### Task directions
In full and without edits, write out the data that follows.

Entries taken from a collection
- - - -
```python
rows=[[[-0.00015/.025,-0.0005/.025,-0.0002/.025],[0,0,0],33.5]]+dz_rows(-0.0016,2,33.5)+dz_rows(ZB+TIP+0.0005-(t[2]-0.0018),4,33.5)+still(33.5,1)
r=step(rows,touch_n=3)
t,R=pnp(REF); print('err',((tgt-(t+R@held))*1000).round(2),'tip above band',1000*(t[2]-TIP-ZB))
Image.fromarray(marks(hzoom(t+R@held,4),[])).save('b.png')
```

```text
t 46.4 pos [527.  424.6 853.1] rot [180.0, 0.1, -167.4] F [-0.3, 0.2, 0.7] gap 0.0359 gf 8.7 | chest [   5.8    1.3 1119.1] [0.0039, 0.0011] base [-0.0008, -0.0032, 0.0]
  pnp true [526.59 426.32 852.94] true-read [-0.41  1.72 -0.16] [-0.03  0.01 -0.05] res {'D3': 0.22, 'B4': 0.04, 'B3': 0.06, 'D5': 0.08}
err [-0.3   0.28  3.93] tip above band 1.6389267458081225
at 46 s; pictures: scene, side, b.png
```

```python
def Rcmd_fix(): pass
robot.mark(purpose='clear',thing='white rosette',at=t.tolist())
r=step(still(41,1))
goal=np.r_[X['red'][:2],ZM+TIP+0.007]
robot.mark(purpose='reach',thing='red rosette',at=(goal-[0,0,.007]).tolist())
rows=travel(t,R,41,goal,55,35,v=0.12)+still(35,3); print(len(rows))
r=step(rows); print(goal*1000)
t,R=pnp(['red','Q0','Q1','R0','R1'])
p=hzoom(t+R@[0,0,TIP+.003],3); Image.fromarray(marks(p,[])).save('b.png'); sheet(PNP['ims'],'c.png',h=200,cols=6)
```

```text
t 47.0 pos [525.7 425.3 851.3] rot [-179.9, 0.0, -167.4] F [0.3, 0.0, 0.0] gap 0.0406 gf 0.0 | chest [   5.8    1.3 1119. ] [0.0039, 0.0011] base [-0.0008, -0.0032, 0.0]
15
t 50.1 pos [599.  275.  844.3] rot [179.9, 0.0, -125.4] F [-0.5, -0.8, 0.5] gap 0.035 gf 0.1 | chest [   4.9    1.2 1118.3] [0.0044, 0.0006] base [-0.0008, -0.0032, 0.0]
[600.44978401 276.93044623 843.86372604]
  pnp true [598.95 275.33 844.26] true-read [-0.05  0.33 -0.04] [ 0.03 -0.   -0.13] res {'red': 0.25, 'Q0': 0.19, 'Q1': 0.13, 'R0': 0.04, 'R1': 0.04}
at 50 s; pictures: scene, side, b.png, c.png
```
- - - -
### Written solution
```python
rows=[[[-0.00015/.025,-0.0005/.025,-0.0002/.025],[0,0,0],33.5]]+dz_rows(-0.0016,2,33.5)+dz_rows(ZB+TIP+0.0005-(t[2]-0.0018),4,33.5)+still(33.5,1)
r=step(rows,touch_n=3)
t,R=pnp(REF); print('err',((tgt-(t+R@held))*1000).round(2),'tip above band',1000*(t[2]-TIP-ZB))
Image.fromarray(marks(hzoom(t+R@held,4),[])).save('b.png')
```

```text
t 46.4 pos [527.  424.6 853.1] rot [180.0, 0.1, -167.4] F [-0.3, 0.2, 0.7] gap 0.0359 gf 8.7 | chest [   5.8    1.3 1119.1] [0.0039, 0.0011] base [-0.0008, -0.0032, 0.0]
  pnp true [526.59 426.32 852.94] true-read [-0.41  1.72 -0.16] [-0.03  0.01 -0.05] res {'D3': 0.22, 'B4': 0.04, 'B3': 0.06, 'D5': 0.08}
err [-0.3   0.28  3.93] tip above band 1.6389267458081225
at 46 s; pictures: scene, side, b.png
```

```python
def Rcmd_fix(): pass
robot.mark(purpose='clear',thing='white rosette',at=t.tolist())
r=step(still(41,1))
goal=np.r_[X['red'][:2],ZM+TIP+0.007]
robot.mark(purpose='reach',thing='red rosette',at=(goal-[0,0,.007]).tolist())
rows=travel(t,R,41,goal,55,35,v=0.12)+still(35,3); print(len(rows))
r=step(rows); print(goal*1000)
t,R=pnp(['red','Q0','Q1','R0','R1'])
p=hzoom(t+R@[0,0,TIP+.003],3); Image.fromarray(marks(p,[])).save('b.png'); sheet(PNP['ims'],'c.png',h=200,cols=6)
```

```text
t 47.0 pos [525.7 425.3 851.3] rot [-179.9, 0.0, -167.4] F [0.3, 0.0, 0.0] gap 0.0406 gf 0.0 | chest [   5.8    1.3 1119. ] [0.0039, 0.0011] base [-0.0008, -0.0032, 0.0]
15
t 50.1 pos [599.  275.  844.3] rot [179.9, 0.0, -125.4] F [-0.5, -0.8, 0.5] gap 0.035 gf 0.1 | chest [   4.9    1.2 1118.3] [0.0044, 0.0006] base [-0.0008, -0.0032, 0.0]
[600.44978401 276.93044623 843.86372604]
  pnp true [598.95 275.33 844.26] true-read [-0.05  0.33 -0.04] [ 0.03 -0.   -0.13] res {'red': 0.25, 'Q0': 0.19, 'Q1': 0.13, 'R0': 0.04, 'R1': 0.04}
at 50 s; pictures: scene, side, b.png, c.png
```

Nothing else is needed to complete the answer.